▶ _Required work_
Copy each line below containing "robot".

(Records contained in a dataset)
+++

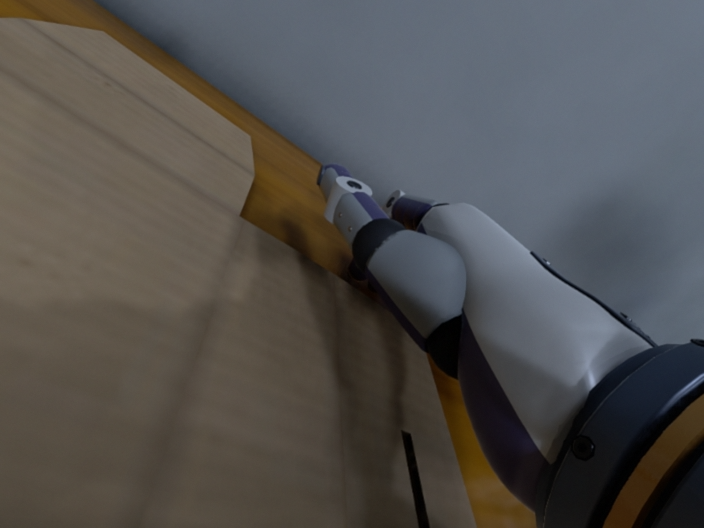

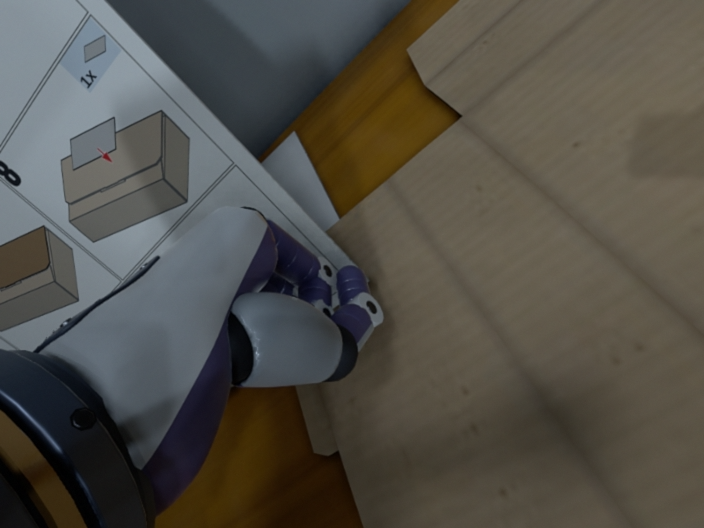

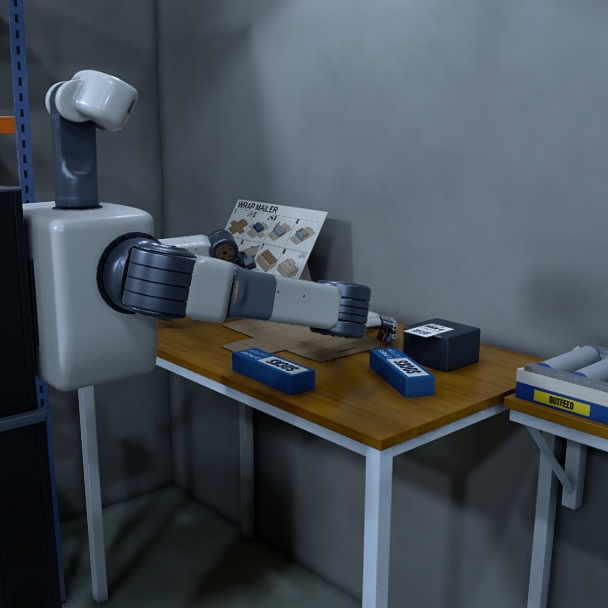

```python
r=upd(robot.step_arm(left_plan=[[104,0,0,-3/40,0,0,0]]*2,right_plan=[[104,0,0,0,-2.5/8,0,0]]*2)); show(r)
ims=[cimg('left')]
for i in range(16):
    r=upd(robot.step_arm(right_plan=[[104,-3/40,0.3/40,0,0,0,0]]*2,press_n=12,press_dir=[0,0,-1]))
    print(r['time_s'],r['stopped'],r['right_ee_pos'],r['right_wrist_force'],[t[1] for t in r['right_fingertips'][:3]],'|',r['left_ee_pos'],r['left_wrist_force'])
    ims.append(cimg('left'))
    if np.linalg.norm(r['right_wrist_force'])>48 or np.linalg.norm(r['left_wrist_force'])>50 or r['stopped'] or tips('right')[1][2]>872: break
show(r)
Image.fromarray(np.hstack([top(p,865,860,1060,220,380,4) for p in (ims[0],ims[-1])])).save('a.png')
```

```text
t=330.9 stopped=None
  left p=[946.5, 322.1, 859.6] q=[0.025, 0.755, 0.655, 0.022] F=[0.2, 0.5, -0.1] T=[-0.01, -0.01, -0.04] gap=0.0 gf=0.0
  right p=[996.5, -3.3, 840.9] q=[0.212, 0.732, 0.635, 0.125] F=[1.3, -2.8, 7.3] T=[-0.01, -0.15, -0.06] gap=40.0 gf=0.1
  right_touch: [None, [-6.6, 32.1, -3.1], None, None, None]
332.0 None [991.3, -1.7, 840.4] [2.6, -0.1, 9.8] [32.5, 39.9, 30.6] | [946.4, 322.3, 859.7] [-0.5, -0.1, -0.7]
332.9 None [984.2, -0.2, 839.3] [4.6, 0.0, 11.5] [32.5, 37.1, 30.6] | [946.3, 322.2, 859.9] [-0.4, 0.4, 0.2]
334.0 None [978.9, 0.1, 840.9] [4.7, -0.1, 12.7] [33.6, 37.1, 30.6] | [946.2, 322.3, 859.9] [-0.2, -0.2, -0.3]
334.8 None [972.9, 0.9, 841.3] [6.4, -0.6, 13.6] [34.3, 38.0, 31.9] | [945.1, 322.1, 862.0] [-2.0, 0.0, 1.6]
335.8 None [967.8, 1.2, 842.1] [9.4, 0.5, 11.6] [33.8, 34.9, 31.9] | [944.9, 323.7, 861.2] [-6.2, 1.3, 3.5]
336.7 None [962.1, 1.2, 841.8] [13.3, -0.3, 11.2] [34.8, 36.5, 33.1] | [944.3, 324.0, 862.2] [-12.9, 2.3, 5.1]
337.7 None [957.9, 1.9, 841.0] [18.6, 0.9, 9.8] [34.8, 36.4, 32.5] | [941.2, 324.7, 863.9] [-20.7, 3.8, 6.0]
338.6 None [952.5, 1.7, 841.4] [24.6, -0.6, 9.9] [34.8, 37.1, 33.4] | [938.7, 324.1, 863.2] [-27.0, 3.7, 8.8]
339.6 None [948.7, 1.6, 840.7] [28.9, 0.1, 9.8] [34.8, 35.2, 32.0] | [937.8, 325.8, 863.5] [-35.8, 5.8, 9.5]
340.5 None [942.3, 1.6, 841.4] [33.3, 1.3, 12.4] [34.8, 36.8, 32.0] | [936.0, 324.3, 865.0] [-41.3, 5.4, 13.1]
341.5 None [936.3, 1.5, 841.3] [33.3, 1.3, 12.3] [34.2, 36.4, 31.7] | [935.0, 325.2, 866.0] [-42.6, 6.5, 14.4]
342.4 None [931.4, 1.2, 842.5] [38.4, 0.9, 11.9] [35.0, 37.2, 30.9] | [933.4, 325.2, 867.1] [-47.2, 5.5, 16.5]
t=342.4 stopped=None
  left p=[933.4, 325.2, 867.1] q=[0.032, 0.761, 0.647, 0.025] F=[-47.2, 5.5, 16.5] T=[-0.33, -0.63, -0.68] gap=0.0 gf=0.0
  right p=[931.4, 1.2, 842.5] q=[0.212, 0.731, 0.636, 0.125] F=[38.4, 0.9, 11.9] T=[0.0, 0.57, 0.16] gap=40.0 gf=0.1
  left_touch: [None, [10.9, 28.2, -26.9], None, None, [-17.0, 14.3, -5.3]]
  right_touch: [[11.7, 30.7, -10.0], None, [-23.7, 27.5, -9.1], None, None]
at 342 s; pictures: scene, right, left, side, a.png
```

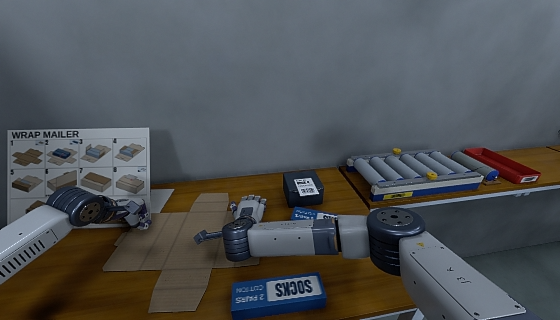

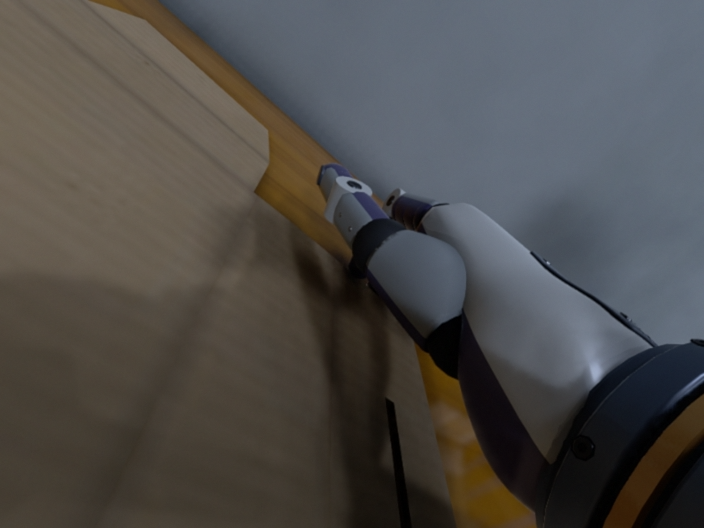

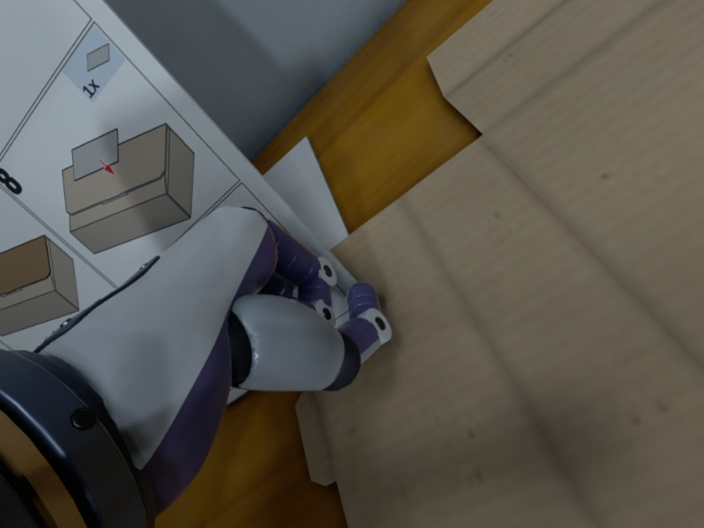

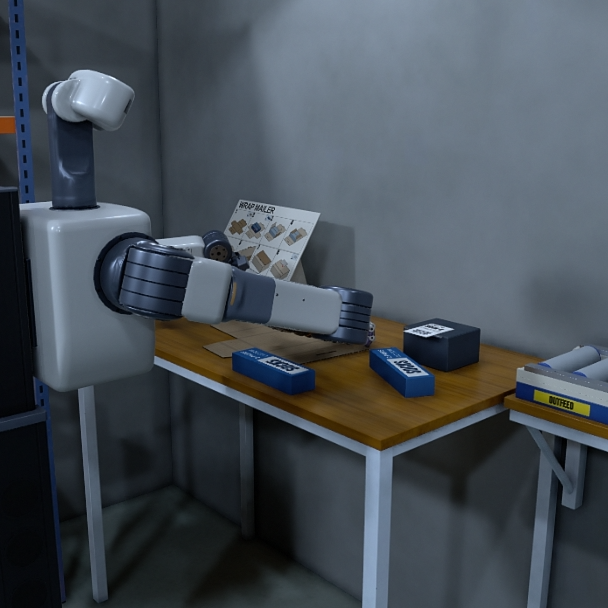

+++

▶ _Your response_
r=upd(robot.step_arm(left_plan=[[104,0,0,-3/40,0,0,0]]*2,right_plan=[[104,0,0,0,-2.5/8,0,0]]*2)); show(r)
    r=upd(robot.step_arm(right_plan=[[104,-3/40,0.3/40,0,0,0,0]]*2,press_n=12,press_dir=[0,0,-1]))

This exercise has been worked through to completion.